Zoom sur... Circuits courts: des initiatives saluées
Au centre de la venue présidentielle, la thématique des circuits courts, avec notamment la visite de la plateforme de distribution de produits locaux, Terroirs Ariège Pyrénées. L’ambition de ce projet ? Concrétiser l’introduction de produits locaux dans la restauration collective en créant une société coopérative d’intérêt collectif. La structure soutient ainsi directement l’économie locale et ouvre un débouché pour les agriculteurs du département de l’Ariège souffrant de handicaps de compétitivité en comparaison des grands bassins de production. Opérationnelle fin 2011, la plateforme engage en 2012 sa première année d’exploitation et regroupe près de 80 agriculteurs. À ce jour ,85 000 repas sont servis, l’objectif étant d’atteindre le potentiel existant de 3 millions par an. Lors de ses vœux, Nicolas Sarkozy a salué « l’initiative prise par la Chambre d’agriculture d’organiser l’approvisionnement du réseau des cantines scolaires, et d’une façon générale de la restauration collective, par les producteurs locaux. Cette action de mise en relation de la demande avec l’offre de produits doit être encouragée car, là encore, il faut rompre l’isolement des agriculteurs. Les circuits courts ouvrent par ailleurs des marchés très adaptés aux produits sous signe de qualité ou aux produits issus de l’agriculture biologique. »
Point de vue de Xavier Beulin, président de la FNSEA*
« La comparaison avec l’Allemagne est extrêmement significative »
«Nous sommes aujourd’hui confrontés à une situation nouvelle : notre compétitivité se dégrade, non seulement à l’égard de pays émergents, mais surtout par rapport à des pays en tout point comparables au nôtre. Or, sur ce sujet, les écarts en matière de coût du travail prennent une importance considérable.
La comparaison avec l’Allemagne est peut-être un peu trop à la mode et il convient d’être prudent sur des analyses souvent partielles.

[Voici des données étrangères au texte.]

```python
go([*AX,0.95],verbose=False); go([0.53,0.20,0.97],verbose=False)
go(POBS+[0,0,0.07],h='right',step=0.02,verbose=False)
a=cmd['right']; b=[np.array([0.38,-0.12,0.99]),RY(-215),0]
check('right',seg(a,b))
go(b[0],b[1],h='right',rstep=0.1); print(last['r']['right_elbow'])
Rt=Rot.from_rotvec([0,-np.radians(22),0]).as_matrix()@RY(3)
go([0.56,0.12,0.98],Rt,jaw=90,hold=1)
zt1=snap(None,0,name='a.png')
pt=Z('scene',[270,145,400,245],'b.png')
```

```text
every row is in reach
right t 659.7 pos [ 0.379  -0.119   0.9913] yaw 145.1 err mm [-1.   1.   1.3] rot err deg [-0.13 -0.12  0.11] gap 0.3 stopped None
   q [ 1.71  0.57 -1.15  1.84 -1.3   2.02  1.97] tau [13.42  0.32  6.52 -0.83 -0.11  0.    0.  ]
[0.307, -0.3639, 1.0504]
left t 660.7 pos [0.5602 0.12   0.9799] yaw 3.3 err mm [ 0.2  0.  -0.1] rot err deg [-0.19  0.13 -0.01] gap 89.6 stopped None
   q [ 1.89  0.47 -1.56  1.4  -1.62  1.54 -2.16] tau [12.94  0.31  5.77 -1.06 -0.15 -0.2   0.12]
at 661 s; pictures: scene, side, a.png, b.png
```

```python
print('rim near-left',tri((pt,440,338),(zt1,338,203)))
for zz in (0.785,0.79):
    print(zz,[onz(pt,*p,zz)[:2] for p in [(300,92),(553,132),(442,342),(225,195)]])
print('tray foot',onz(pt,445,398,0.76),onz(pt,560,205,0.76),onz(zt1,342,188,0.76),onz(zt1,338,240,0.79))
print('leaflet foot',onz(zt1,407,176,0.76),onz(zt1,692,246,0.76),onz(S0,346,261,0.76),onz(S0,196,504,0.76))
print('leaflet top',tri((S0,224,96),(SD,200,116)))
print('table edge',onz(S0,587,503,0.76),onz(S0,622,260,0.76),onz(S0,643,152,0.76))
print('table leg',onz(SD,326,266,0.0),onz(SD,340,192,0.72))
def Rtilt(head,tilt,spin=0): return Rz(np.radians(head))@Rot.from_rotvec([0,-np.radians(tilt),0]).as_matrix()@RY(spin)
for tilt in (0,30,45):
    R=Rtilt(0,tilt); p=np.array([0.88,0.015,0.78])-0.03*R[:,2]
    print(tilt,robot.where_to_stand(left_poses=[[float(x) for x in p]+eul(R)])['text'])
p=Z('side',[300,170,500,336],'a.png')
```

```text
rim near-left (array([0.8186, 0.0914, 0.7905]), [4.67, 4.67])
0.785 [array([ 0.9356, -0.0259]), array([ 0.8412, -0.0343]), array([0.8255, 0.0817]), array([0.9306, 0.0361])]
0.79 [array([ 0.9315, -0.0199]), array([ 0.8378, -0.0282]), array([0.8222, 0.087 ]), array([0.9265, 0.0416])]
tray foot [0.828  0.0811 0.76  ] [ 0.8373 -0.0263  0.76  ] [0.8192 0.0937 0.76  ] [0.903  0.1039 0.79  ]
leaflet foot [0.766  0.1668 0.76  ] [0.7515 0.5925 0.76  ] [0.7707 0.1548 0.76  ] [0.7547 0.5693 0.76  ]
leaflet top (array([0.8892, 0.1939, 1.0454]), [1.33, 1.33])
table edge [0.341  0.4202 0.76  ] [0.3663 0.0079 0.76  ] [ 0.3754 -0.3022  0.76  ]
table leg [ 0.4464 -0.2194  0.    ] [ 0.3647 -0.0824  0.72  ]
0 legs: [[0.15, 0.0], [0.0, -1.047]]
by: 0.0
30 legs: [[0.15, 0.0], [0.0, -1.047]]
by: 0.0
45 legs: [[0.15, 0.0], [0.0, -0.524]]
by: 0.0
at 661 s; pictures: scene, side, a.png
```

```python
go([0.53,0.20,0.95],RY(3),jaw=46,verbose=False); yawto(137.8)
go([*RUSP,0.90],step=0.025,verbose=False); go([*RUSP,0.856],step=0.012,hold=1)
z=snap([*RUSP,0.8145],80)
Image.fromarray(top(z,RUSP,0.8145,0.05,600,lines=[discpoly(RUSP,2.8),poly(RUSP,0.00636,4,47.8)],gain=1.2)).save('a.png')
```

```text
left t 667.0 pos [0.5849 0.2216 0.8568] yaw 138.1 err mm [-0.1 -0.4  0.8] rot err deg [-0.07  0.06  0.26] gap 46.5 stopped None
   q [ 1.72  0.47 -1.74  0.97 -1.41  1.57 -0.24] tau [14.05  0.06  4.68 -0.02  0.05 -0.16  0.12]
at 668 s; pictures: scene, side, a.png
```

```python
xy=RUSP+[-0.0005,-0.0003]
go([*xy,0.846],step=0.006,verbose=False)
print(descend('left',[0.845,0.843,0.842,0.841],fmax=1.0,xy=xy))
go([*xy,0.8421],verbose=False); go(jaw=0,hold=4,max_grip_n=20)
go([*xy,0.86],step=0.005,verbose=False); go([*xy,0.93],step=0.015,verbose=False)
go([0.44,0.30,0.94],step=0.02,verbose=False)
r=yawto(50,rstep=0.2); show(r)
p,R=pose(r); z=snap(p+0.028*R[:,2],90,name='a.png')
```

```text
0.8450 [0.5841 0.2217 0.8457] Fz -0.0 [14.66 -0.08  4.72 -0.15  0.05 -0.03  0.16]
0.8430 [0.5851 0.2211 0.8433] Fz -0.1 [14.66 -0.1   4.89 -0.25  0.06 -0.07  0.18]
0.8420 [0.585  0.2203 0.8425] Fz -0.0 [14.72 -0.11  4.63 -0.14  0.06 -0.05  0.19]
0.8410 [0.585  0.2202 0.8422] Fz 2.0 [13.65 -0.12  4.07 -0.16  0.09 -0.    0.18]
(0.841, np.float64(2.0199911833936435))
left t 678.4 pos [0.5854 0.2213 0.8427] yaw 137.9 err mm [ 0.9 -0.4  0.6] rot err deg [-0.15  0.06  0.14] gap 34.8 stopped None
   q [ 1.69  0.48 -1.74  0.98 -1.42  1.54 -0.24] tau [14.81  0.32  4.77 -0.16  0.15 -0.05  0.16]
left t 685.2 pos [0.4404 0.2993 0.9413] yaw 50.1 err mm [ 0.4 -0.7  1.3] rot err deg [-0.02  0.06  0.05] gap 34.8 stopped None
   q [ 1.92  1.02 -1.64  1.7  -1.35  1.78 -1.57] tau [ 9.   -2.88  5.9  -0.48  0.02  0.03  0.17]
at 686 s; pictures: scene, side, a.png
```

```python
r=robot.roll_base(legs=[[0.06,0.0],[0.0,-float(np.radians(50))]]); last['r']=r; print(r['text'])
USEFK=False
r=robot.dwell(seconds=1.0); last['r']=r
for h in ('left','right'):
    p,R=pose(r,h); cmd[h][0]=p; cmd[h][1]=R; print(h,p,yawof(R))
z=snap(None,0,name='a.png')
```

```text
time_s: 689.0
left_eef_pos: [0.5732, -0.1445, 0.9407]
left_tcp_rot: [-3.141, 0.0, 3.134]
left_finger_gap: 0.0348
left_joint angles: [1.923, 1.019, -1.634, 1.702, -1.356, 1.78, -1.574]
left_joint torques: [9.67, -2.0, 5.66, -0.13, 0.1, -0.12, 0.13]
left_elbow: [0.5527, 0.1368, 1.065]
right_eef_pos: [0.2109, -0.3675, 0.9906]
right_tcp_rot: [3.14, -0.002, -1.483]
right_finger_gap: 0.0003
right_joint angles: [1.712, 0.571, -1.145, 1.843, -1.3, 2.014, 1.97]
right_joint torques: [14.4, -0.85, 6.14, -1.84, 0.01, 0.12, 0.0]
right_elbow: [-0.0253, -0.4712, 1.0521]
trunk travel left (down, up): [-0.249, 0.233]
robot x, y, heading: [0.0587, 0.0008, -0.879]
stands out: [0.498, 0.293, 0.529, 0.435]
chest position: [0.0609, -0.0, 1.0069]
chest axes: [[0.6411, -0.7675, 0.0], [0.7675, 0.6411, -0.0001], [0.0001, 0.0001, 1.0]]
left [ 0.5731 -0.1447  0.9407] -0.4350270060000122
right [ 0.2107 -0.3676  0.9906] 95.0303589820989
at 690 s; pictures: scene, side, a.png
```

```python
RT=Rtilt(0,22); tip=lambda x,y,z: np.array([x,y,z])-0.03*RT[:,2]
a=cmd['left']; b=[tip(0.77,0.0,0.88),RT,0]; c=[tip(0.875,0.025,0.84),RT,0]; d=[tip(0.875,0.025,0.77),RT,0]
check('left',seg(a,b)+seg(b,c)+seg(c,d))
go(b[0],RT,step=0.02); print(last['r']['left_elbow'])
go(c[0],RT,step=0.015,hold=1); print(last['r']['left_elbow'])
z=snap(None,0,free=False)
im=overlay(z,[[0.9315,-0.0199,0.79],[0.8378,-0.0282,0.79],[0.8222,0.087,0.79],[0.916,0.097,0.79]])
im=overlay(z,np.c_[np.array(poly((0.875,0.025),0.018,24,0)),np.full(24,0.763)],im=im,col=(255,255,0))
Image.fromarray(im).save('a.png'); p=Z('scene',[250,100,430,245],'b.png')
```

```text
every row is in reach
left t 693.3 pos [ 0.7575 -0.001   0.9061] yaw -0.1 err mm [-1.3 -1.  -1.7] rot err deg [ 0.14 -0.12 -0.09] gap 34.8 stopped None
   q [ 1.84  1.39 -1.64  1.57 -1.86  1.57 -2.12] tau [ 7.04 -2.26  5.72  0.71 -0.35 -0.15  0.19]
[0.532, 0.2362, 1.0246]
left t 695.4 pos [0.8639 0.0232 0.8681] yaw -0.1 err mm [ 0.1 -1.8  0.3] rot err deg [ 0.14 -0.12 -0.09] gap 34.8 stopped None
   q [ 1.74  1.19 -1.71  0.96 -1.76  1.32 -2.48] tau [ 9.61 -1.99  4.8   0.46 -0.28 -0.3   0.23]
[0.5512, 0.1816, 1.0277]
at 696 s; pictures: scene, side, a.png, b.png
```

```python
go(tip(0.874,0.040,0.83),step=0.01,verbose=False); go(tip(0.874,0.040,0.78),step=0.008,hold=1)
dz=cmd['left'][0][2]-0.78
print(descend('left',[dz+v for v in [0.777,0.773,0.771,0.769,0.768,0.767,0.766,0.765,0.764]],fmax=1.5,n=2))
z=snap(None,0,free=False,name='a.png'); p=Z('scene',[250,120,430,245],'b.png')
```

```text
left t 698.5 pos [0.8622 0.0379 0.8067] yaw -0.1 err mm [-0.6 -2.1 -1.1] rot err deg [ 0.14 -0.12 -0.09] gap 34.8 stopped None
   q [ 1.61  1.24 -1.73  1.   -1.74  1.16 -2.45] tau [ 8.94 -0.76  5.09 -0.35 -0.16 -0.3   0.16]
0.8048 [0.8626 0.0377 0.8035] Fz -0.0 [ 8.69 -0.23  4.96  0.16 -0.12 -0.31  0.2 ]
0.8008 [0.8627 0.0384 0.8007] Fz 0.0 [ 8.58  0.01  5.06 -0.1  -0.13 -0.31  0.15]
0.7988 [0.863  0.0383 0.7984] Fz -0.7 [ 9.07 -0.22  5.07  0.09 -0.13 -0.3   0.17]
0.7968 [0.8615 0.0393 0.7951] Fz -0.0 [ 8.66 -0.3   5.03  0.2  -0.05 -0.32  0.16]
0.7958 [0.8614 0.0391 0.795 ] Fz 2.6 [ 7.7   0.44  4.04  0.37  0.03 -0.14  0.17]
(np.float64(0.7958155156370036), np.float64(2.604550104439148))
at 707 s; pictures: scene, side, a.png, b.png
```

Mais elle est aussi extrêmement significative : entre 2000 et 2010, nos exportations ont baissé de 25 % alors que les exportations allemandes se sont maintenues.
Le déficit de notre balance commerciale va atteindre, en 2011, 75 milliards d’euros, alors que nos voisins allemands présenteront un excédent de 155 milliards d’euros.
Même si ce n’est pas la seule explication, la différence de coût du travail dans nos deux pays est incontestablement une des clés de ces évolutions. En 2000, le coût moyen horaire du travail en France était de 8 % inférieur à celui de l’Allemagne. En 2008, il dépassait de près de 10 % celui de l’Allemagne... Et cette différence est d’autant plus importante que l’emploi est peu qualifié.
Or, à ce jour, nous avons le sentiment que toute évolution de ce dossier semble figée au nom de l’histoire de notre système social. »
* Extrait de sa déclaration avant le Sommet pour l’emploi.